Él también se va haciendo gris, confundiéndose con aquellas paredes. Odia aquel lugar lleno de dolor del que casi nadie se acuerda.
Acude a personas de la ciudad que se apiadan de la situación de los presos y le dan medicinas que hace llegar a los más enfermos. Todos están solos y todos están enfermos.

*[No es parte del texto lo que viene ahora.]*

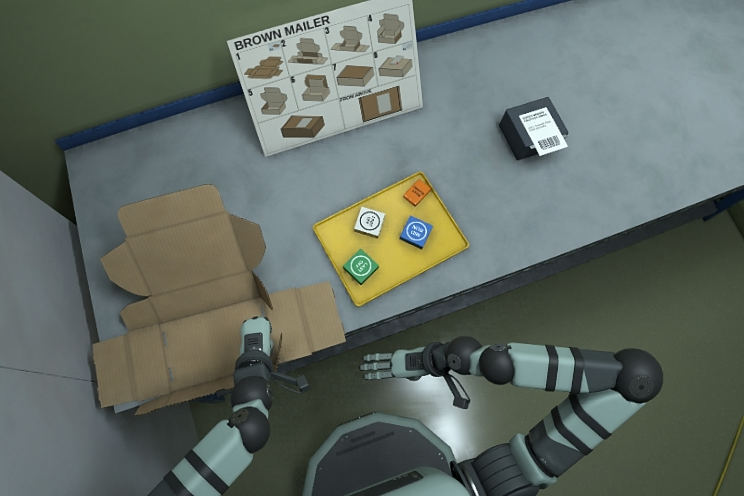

Algunos presos le piden ayuda para poder escribir a su familia. Pide en las librerías papel, sobres y lápices o los compraba con su escasa paga. Cuando le entregan la carta algunos besan el papel. ¿Cuántas de esas cartas serán de despedida? Guarda la carta entre sus ropas y, de camino a casa, va a correos pone el sello –que casi siempre paga él- y la deposita en el buzón.
La guerra termina. Pasan los años peores y llegan los años malos.
En los años peores muchos presos desaparecen en las sombras del amanecer, otros mueren en las celdas y algunos salen de allí para ir a otro infierno, el de los trabajos forzados.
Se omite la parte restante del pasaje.